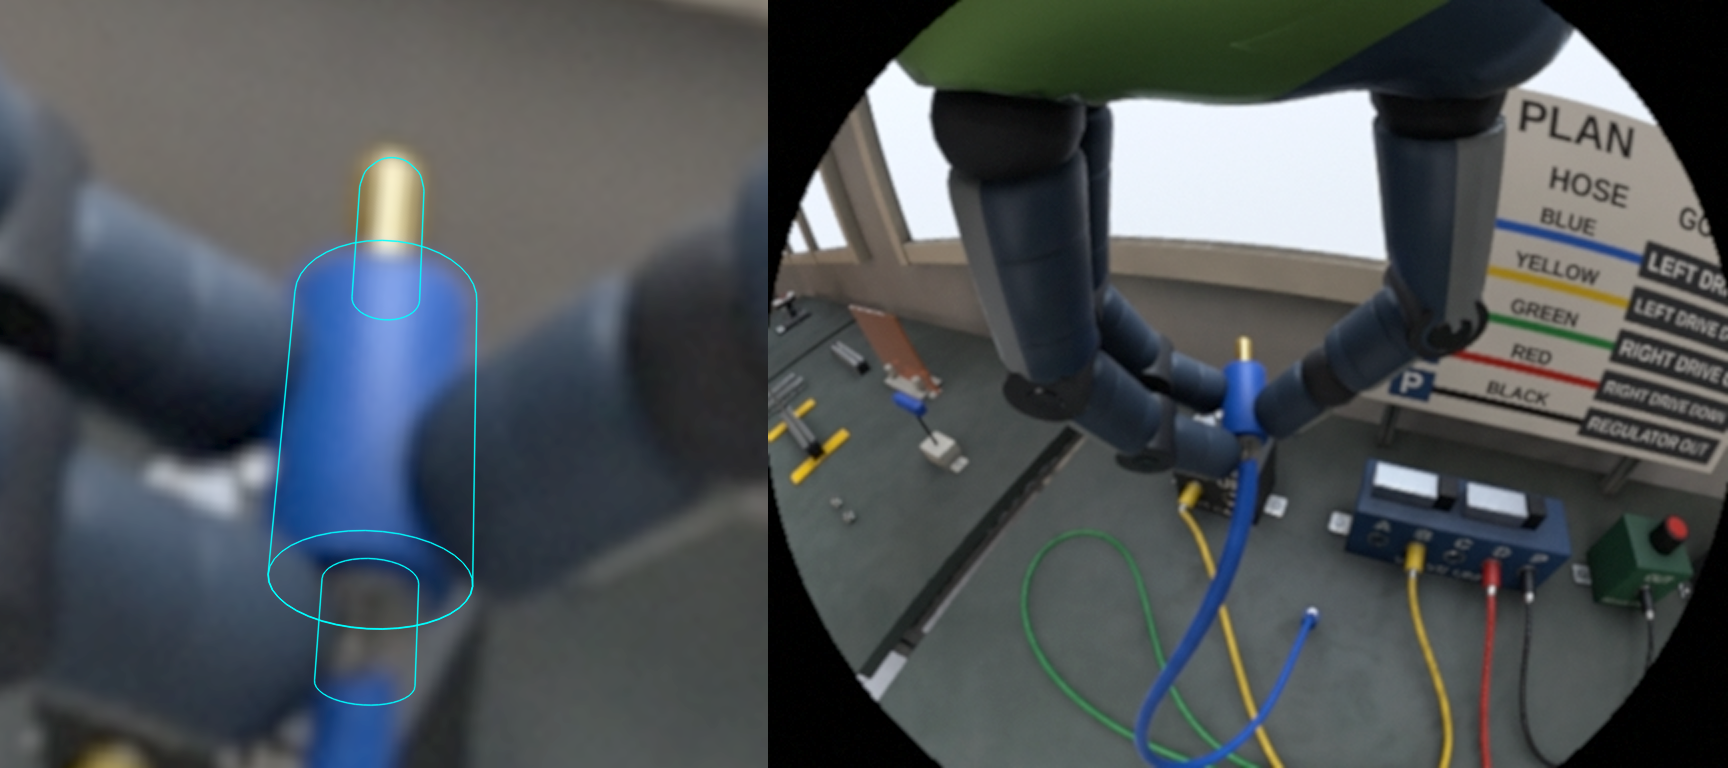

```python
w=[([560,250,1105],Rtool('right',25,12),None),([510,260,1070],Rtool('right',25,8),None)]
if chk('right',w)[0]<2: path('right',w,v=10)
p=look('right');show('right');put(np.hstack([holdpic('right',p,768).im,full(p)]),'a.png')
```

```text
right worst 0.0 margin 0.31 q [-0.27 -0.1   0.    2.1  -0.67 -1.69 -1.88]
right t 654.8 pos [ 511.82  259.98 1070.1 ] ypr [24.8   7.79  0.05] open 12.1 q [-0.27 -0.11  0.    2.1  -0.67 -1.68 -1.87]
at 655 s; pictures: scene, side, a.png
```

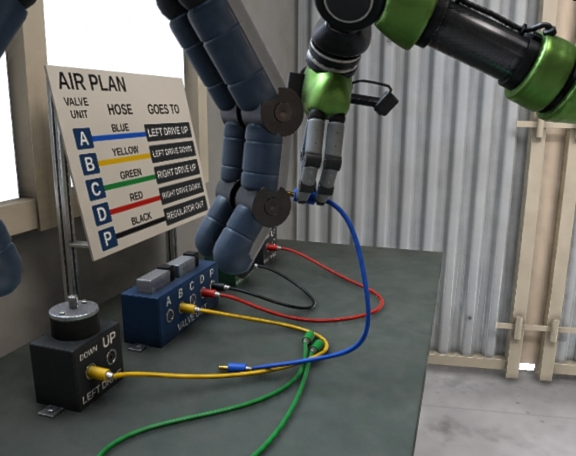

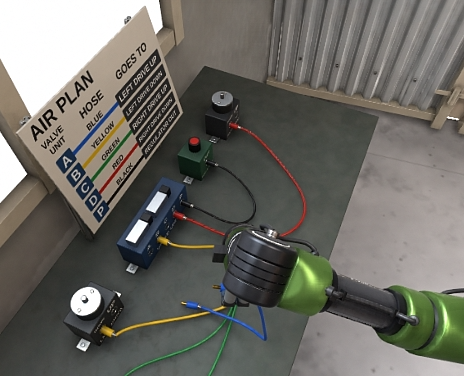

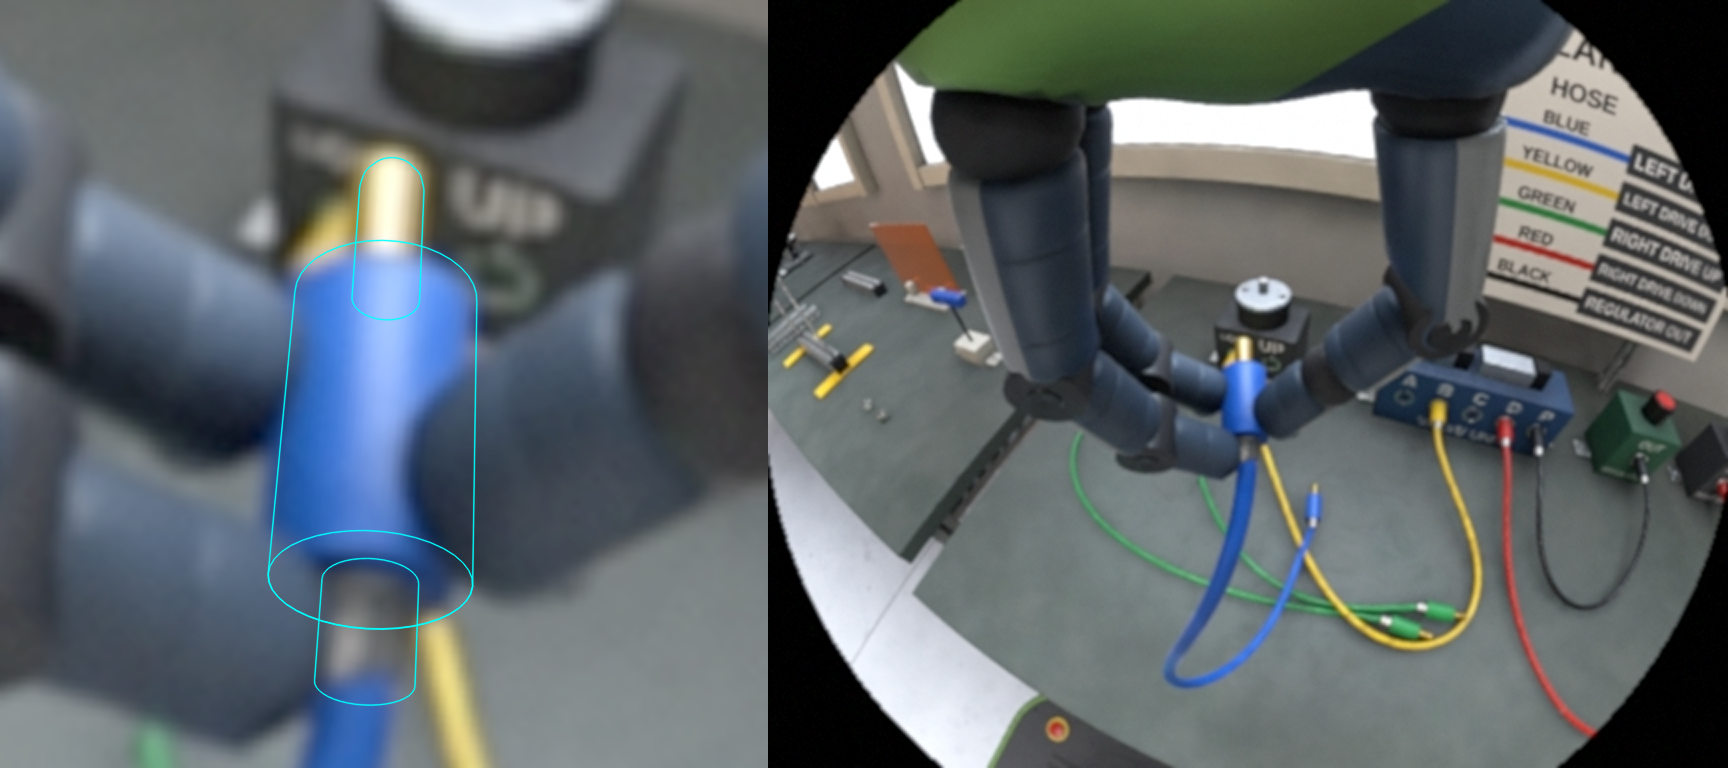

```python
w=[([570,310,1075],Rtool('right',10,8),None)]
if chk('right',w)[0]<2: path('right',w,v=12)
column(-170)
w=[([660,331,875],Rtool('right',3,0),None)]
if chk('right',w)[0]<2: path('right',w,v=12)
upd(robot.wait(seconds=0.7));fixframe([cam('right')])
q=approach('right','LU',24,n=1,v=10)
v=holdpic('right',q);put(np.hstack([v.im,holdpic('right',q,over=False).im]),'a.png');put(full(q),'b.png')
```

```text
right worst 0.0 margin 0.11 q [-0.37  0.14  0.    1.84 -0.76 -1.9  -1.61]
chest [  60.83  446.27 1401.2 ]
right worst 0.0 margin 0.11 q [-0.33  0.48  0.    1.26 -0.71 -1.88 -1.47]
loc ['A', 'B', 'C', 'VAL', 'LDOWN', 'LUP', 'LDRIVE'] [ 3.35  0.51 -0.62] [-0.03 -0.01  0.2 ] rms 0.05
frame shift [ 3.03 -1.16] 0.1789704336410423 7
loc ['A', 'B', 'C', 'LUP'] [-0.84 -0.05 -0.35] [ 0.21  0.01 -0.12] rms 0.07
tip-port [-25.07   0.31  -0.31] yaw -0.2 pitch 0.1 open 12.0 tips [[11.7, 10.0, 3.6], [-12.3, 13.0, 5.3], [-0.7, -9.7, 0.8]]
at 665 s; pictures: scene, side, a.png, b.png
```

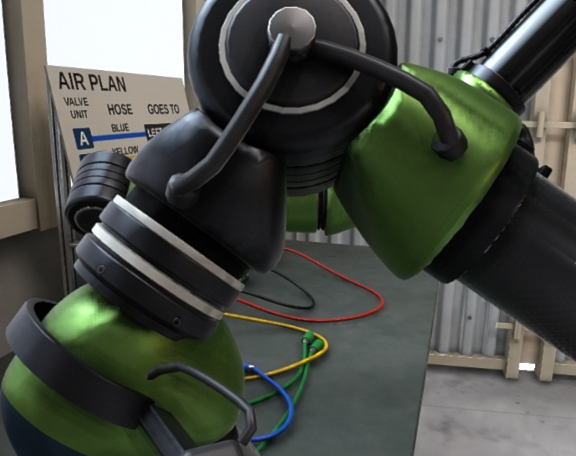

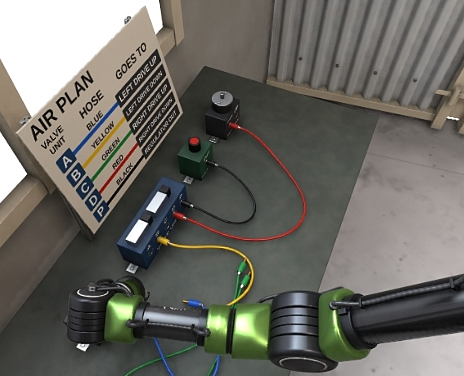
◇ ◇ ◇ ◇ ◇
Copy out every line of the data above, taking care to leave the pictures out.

```python
w=[([560,250,1105],Rtool('right',25,12),None),([510,260,1070],Rtool('right',25,8),None)]
if chk('right',w)[0]<2: path('right',w,v=10)
p=look('right');show('right');put(np.hstack([holdpic('right',p,768).im,full(p)]),'a.png')
```

```text
right worst 0.0 margin 0.31 q [-0.27 -0.1   0.    2.1  -0.67 -1.69 -1.88]
right t 654.8 pos [ 511.82  259.98 1070.1 ] ypr [24.8   7.79  0.05] open 12.1 q [-0.27 -0.11  0.    2.1  -0.67 -1.68 -1.87]
at 655 s; pictures: scene, side, a.png
```




```python
w=[([570,310,1075],Rtool('right',10,8),None)]
if chk('right',w)[0]<2: path('right',w,v=12)
column(-170)
w=[([660,331,875],Rtool('right',3,0),None)]
if chk('right',w)[0]<2: path('right',w,v=12)
upd(robot.wait(seconds=0.7));fixframe([cam('right')])
q=approach('right','LU',24,n=1,v=10)
v=holdpic('right',q);put(np.hstack([v.im,holdpic('right',q,over=False).im]),'a.png');put(full(q),'b.png')
```

```text
right worst 0.0 margin 0.11 q [-0.37  0.14  0.    1.84 -0.76 -1.9  -1.61]
chest [  60.83  446.27 1401.2 ]
right worst 0.0 margin 0.11 q [-0.33  0.48  0.    1.26 -0.71 -1.88 -1.47]
loc ['A', 'B', 'C', 'VAL', 'LDOWN', 'LUP', 'LDRIVE'] [ 3.35  0.51 -0.62] [-0.03 -0.01  0.2 ] rms 0.05
frame shift [ 3.03 -1.16] 0.1789704336410423 7
loc ['A', 'B', 'C', 'LUP'] [-0.84 -0.05 -0.35] [ 0.21  0.01 -0.12] rms 0.07
tip-port [-25.07   0.31  -0.31] yaw -0.2 pitch 0.1 open 12.0 tips [[11.7, 10.0, 3.6], [-12.3, 13.0, 5.3], [-0.7, -9.7, 0.8]]
at 665 s; pictures: scene, side, a.png, b.png
```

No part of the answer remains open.